At any rate, the information the clerk gives is mistaken, so as she is leaving I say, “Bebakhshid.” 

She replies, “Salaam, you are Iranian?”

And I say yes.

“How come I don’t know about you? There are fourteen Iranians in Fairbanks.” 

“I’m just visiting.” I tell her. “But I wanted to say that the information the clerk gave you is mistaken. I can tell you how to renew your Iranian passport; perhaps we can sit down somewhere and I can explain.” 

“So much to do, so many errands, I only get one day off… I will stand in line with you till you mail, then you come with me while I do errands and explain how I do this.”

Her name is Guli, which, in Farsi, means the color rose. She is a very short, dark-haired woman with a weathered face, easily confused, flustered, and disorganized; her intensity resolves into patterns that I can follow. We get into her big American car, and she drives in a jerky, dangerous way, halting frequently in the middle of the street, getting confused and lost on the one-ways as she peers over the steering wheel. I’ve seen this kind of bad driving all over Fairbanks—that slow lumbering, like many pack mules trying to find their way through a market. I watch the giant car trundle through a red light. Amazingly, nothing is hit. She explains to me as she is driving: she is from Kermanshah and she is a Kurd.

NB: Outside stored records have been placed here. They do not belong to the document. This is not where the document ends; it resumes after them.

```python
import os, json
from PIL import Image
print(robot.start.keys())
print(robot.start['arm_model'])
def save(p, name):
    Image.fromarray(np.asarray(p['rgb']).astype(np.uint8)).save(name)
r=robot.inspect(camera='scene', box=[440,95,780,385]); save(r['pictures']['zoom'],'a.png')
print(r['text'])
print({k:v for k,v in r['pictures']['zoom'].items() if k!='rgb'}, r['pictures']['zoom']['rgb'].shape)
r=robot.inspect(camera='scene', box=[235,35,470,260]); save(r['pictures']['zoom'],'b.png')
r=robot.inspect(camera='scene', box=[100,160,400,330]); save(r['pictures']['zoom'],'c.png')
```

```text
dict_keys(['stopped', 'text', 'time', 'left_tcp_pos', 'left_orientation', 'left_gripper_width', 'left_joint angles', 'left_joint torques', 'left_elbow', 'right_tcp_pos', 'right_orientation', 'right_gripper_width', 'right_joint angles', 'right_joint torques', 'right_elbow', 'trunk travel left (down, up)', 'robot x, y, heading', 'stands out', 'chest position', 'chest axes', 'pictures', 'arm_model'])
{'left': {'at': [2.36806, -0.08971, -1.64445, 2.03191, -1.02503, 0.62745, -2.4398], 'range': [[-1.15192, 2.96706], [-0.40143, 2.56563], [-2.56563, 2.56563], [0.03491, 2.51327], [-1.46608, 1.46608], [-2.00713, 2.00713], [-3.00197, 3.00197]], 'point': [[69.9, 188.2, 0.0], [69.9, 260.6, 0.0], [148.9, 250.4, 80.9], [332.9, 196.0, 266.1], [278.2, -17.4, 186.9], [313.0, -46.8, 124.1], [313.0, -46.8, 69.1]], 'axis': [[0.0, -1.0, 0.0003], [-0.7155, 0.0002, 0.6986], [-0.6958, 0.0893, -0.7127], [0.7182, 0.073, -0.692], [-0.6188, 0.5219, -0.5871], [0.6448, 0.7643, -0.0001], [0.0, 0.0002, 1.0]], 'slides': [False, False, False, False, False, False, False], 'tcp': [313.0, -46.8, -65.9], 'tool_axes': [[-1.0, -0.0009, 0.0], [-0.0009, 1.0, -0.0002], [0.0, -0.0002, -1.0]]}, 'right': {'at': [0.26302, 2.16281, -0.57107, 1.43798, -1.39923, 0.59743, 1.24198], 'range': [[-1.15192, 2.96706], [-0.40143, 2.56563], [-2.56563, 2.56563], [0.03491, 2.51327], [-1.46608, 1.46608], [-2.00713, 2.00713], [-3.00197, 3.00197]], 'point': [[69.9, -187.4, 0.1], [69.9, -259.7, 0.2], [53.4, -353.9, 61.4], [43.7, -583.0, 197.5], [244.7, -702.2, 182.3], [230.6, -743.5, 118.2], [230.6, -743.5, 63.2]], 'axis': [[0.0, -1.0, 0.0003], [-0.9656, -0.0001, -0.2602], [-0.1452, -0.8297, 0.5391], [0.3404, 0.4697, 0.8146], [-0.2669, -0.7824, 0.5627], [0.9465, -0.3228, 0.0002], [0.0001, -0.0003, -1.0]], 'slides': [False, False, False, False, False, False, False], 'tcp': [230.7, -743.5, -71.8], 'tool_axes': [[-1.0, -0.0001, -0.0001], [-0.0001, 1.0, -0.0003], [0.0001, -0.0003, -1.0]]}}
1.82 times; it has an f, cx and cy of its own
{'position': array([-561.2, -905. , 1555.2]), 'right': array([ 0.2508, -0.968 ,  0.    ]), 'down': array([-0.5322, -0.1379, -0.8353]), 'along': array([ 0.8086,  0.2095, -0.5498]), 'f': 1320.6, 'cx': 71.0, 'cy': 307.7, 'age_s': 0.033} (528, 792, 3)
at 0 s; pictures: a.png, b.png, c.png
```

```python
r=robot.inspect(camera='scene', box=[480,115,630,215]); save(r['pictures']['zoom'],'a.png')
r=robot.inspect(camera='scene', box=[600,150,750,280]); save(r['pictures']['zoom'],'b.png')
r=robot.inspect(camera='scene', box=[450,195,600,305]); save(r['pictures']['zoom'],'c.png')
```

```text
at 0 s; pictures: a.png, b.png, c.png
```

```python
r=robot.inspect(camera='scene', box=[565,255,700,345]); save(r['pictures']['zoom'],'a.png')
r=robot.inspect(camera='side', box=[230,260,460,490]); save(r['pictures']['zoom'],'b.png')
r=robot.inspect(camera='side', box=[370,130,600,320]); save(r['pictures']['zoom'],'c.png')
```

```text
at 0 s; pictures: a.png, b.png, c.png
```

“Forgive my Farsi, it is only book Farsi,” she says, “And your English is so good, no accent.” 

My mother is American. 

“How come I don’t know about you? I know all the Iranians. There’s the doctor and his wife. I met them once but don’t see them much. And then there’s Mehrzad—he had Baha written on his T-shirt; we were at the McDonald’s, and my husband Joe said, ‘He’s Iranian,’ and I said, ‘No, that is not possible,’ but I went up and asked in Farsi and he was! And they do a lot of favors for me. Life is so hard here, and it is so expensive. Joe has a good job, and I work, but still. And my son is driving me crazy. Doesn’t want to go to college, only thinks of sports! My daughter, thankfully, is better. I have to stop here to do something for her.”

She drives to a clinic, and I wait. “Where do you want to go?” she then says, even though I’d already explained how to renew her passport while we were in the car. 

I say, “The train station.” Although I’ve already confirmed my ticket to Denali, I think this will be a graceful way to exit. I want to just walk around town on my own, per my original plan. 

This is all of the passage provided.